It is no secret that the largest employers tend to hire the best performers. This isn’t because larger employers utilise more effective selection processes, it’s simply a numbers game. If you want to hire the top 1% of candidates, that means you need to evaluate 100 candidates for every 1 hire, requiring a huge applicant pool. For large employers, especially when hiring emerging talent, these ratios are quite achievable, and thus they readily identify the cream of the crop. For small organisations however, who lack the power to attract thousands of applicants, building a large candidate pool can be tough. Nevertheless, smaller organisations must do everything they can to cast a wide net, and attract as many potential candidates as possible, maximising the probability of eventually reaching those great employees.

Use a Wide Range of Assessments

Because smaller organisations typically work with smaller applicant pools, this means that differences between candidates on important skills, traits, and abilities tend to be less pronounced. As a result, you will need to test candidates far more thoroughly than a larger organisation would, ensuring you can meaningfully differentiate between applicants. With smaller applicant pools, you can’t simply rely on high-pass marks to identify those top performers, and instead will need to evaluate candidates as holistically as possible. This is by far the fairest way of assessing candidates, and minimises the probability of good employees slipping through the cracks. For example, a comprehensive assessment process could include personality questionnaires, aptitude tests (a combination, such as verbal, numerical, and inductive reasoning tests), and then interviews for shortlisted candidates.
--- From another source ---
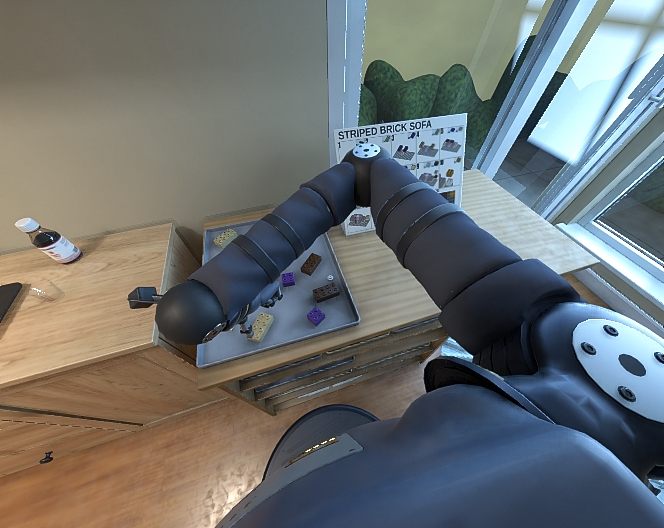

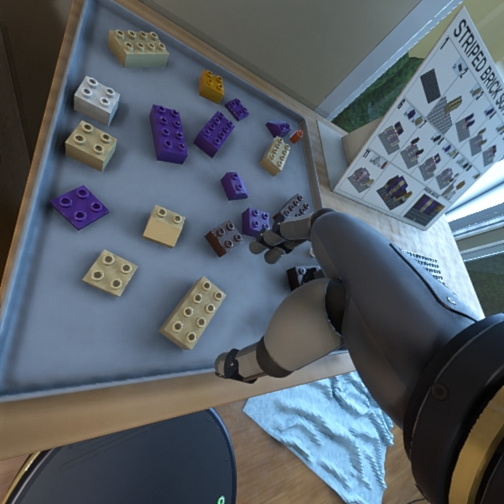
Avoid Overreliance on Interviews

Traditional employment interviews are powerful predictors of performance. However, they have several key limitations which must not be ignored. Firstly, interviews are not short-listing tools, as they do not scale effectively with volume, and thus should only be used at the end of the process. Secondly, they are very limited in scope, only measuring communication ability and social skills. This is important to remember when assessing for resilience, industriousness, conscientiousness, or creativity, as these traits simply aren’t measured using interviews (although skilled interviewees could manipulate you into believing they can). Lastly, although highly predictive, interviews are less effective at predicting task performance than ability tests, and are less effective at predicting contextual performance than personality questionnaires. Therefore, you must not overestimate the utility of interviews, as high performance on an interview is not synonymous with being a great employee.

Don’t Settle for “Good Enough”

When managers are pressed for time, they may default to a “that'll do” strategy, and will hire the first candidate who meets the minimum requirements. Although this represents a time-efficient strategy, it will lead to suboptimal hiring decisions, as it will inevitably result in finding mediocre employees. Instead, small business should take their time with hiring decisions ensuring that a wide range of people are evaluated and only the best are offered positions. Naturally, this presents an opportunity-cost for hiring managers, who will need to spend more of their time interviewing, but this represents a relatively low cost considering the tremendous benefits of hiring good employees.


In larger organisations, whole teams of people exist whose sole focus is hiring good employees. Although this isn’t feasible for smaller organisations, it does highlight the relative importance of good hiring practices in an organisation’s overall strategy. Assessing and hiring good employees must be considered a mission critical activity in small businesses, and hiring managers should treat this activity with the importance it deserves. Therefore, it makes good business sense for smaller employers to dedicate significant time and resources to hiring the best possible employees, and those who follow this strategy will reap the benefits for years to come.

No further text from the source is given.